In his annual letter, the CEO of a prominent asset management firm cautioned that the U.S. could jeopardize its financial supremacy due to escalating deficits, potentially paving the way for Bitcoin to take the lead.
The CEO, addressing the issue of the U.S. dollar’s stability, expressed concerns that rising national debt may drive investors towards “digital assets like Bitcoin (BTC).” He highlighted that since 1989, the national debt has surged at a rate three times that of the GDP.
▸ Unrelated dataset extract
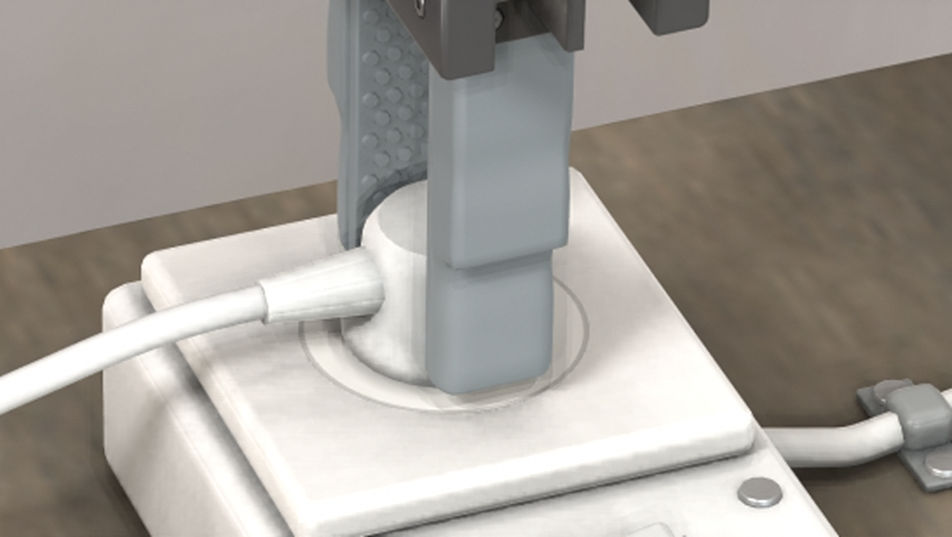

“This year, interest payments will exceed $952 billion — surpassing defense expenditures. By 2030, mandatory federal spending and debt servicing will consume the entirety of federal revenue, leading to a chronic deficit.”
— CEO
While acknowledging the promising advancements in decentralized finance, he also warned of the potential risks to America’s economic advantage. He stated that if investors increasingly view Bitcoin as a safer investment than the dollar, it could undermine the nation’s financial standing.
Tokenization enhances the accessibility of investments
The firm’s Bitcoin ETF gained significant traction in 2024, attracting over $48 billion by March, thereby integrating cryptocurrencies further into mainstream finance. However, the CEO believes that blockchain represents far more than merely Bitcoin.
He predicted that tokenization could be the next significant breakthrough in finance, positing that “every stock, every bond, every fund — indeed, every asset — can be tokenized.” He argued that this technology could lead to more efficient and accessible markets.
Moreover, he asserted that tokenization could make investing “much more democratic,” as fractional ownership could reduce barriers to accessing previously unattainable assets, such as private real estate and private equity.